Why PBM Reform, not MFN, is a Viable Path to Affordable Drug Access

More than half of American adults manage multiple chronic conditions. The prevalence is enough to strain the U.S. healthcare system and challenge patient access to new treatments. To compound the issue, pharmacy benefit managers (PBMs) and others siphon nearly half of every dollar spent on brand-name drugs, driving up costs for patients.

Reform for how Americans access drugs is a primary topic in Washington.

Of the two trending options on the table, only one puts patients first.

PBM reform and most favored nation (MFN) pricing have gained significant recent traction. One key distinction is the former directly confronts the issue at hand by mitigating the influence of middlemen, whereas MFN imports drug prices set by foreign governments with a riskier range of potential outcomes.

Any solution must prioritize patient access.

Today, PBMs wield enormous influence over which medicines patients receive and what they pay. Their rebate-driven models, formulary barriers, and use of affiliated group purchasing organizations (GPOs) often prioritize financial return over clinical need.

For people managing chronic disease, these practices can delay effective therapy and inflate out-of-pocket costs.

PBM reform seeks to restore patient-centered access by curbing opaque pricing practices and ensuring negotiated savings reach patients. By reducing pricing distortions created by PBMs and increasing transparency, reform targets the systemic barriers that most consistently raise costs for patients.

In the interim, direct-to-patient (DTP) programs can offer short-term relief.

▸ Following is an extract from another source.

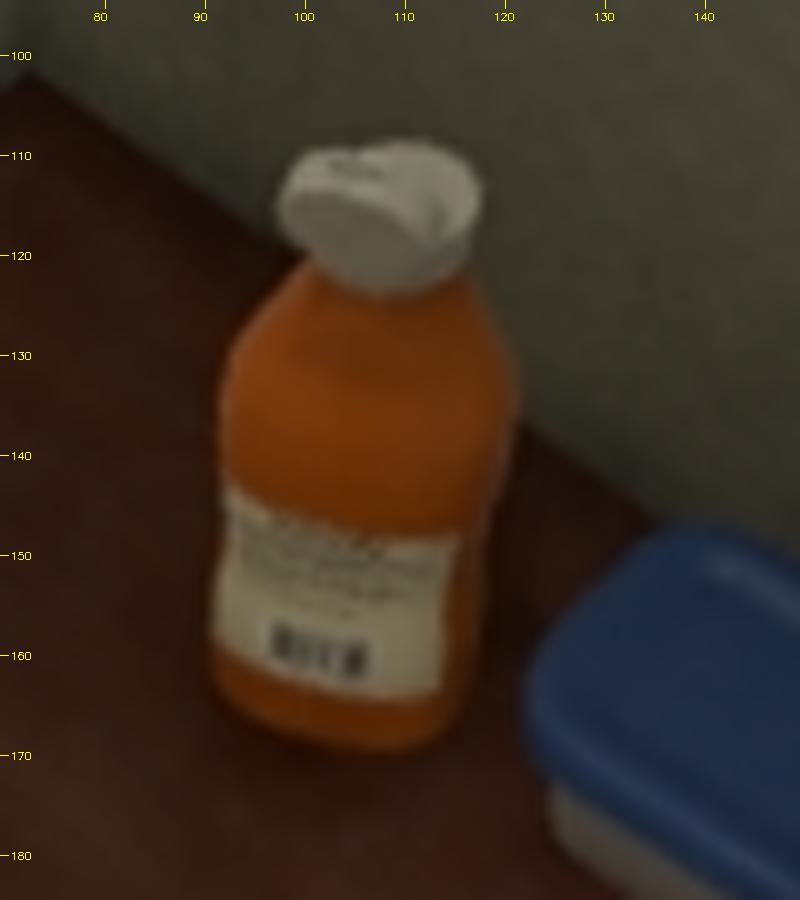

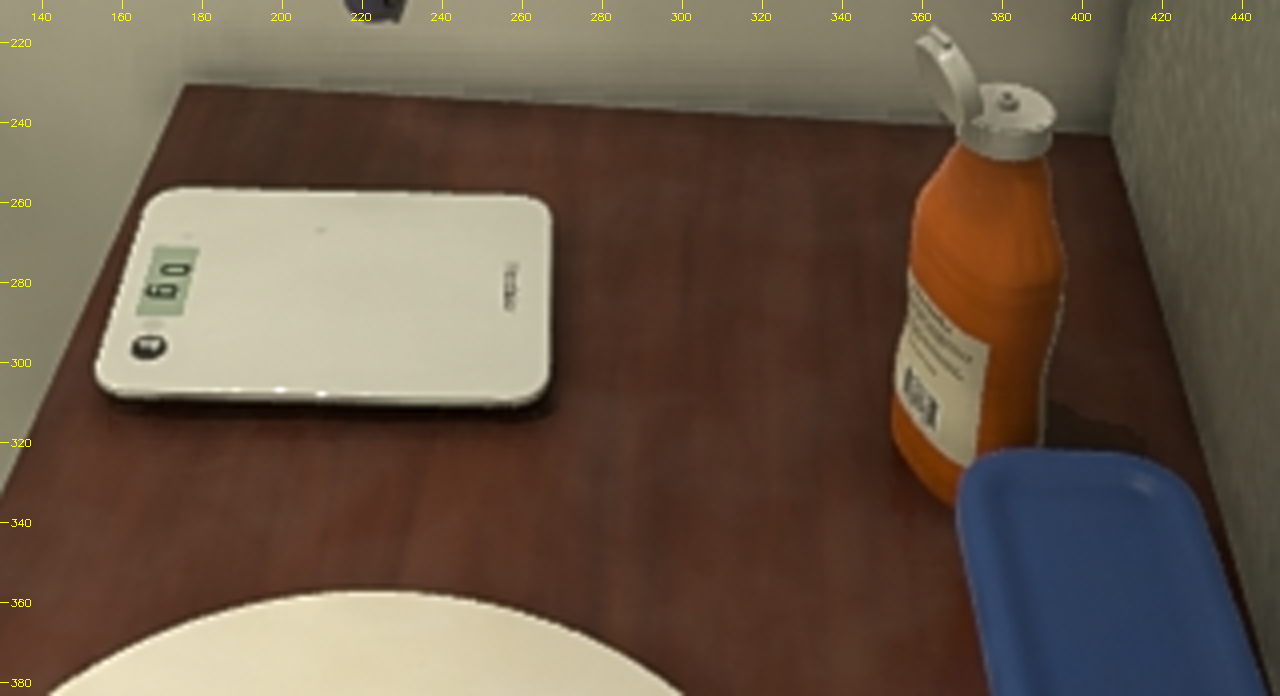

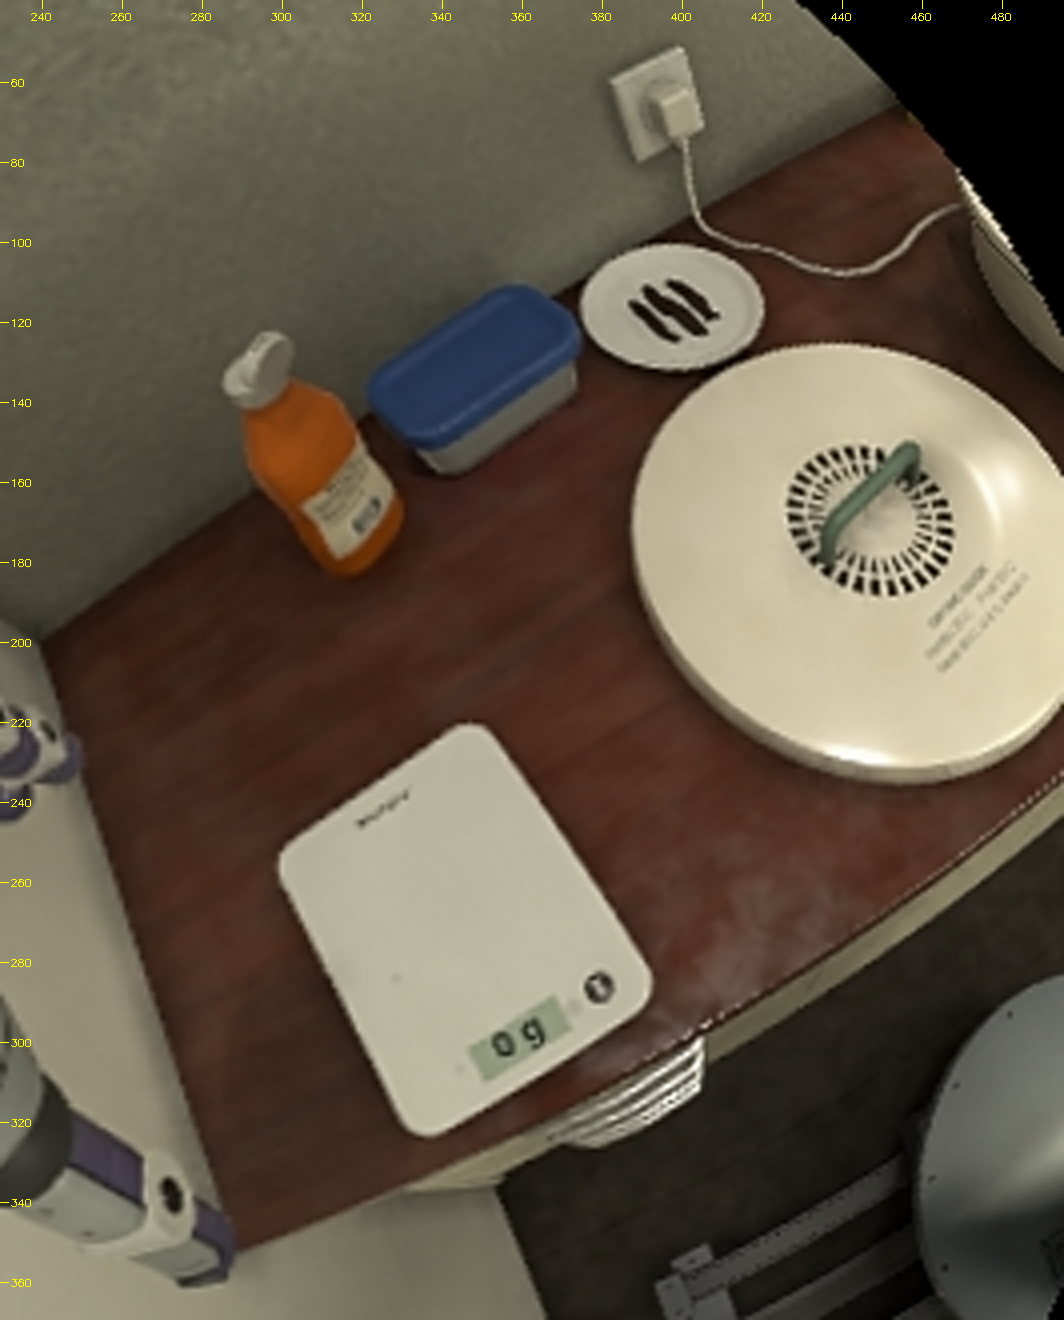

They allow patients to bypass intermediaries altogether and buy medications directly from manufacturers at a transparent, often significantly discounted, price. For some, especially those with high deductibles, limited coverage or no insurance, DTP would address unpredictability at the pharmacy counter and minimize surprise costs. In time, there could be an opportunity to expand DTP, integrating insurance coverage and enabling broader participation.

MFN moves the U.S. in another direction.

By tying drug prices to those set in foreign markets, MFN would introduce volatility that would limit patient access to new medicines. By undermining the conditions that support steady development, testing, and rollout of new therapies, MFN would jeopardize access for patients who rely on new therapies to manage complex or rare conditions.

The pursuit of parity with other nations can come at the expense of timely care for Americans who need it most.

Across Europe and Canada, patients routinely face delayed and constrained access to medicines due to government price-setting practices. In Canada, a 2021 Fraser Institute analysis found newly approved therapies often arrive over a year later than their U.S. equivalents, shrinking treatment windows for people with chronic disease. In the U.K., rare disease patients are frequently denied access to transformative treatments when the National Institute for Health and Care Excellence deems them not to be “cost-effective”.

It would be precarious to address affordability in the U.S. by treating countries with major access concerns as the rubric. It’s also clear from those experiences that we cannot simply adopt foreign prices and still enjoy U.S.-level access to medicines or have the same pace of innovation.

PBM reform provides a clearer path forward. While no single solution can fully address the challenges that Americans with chronic disease face, any solution should strengthen the connection between patients and their prescribed therapies, ensuring affordability and consistent access.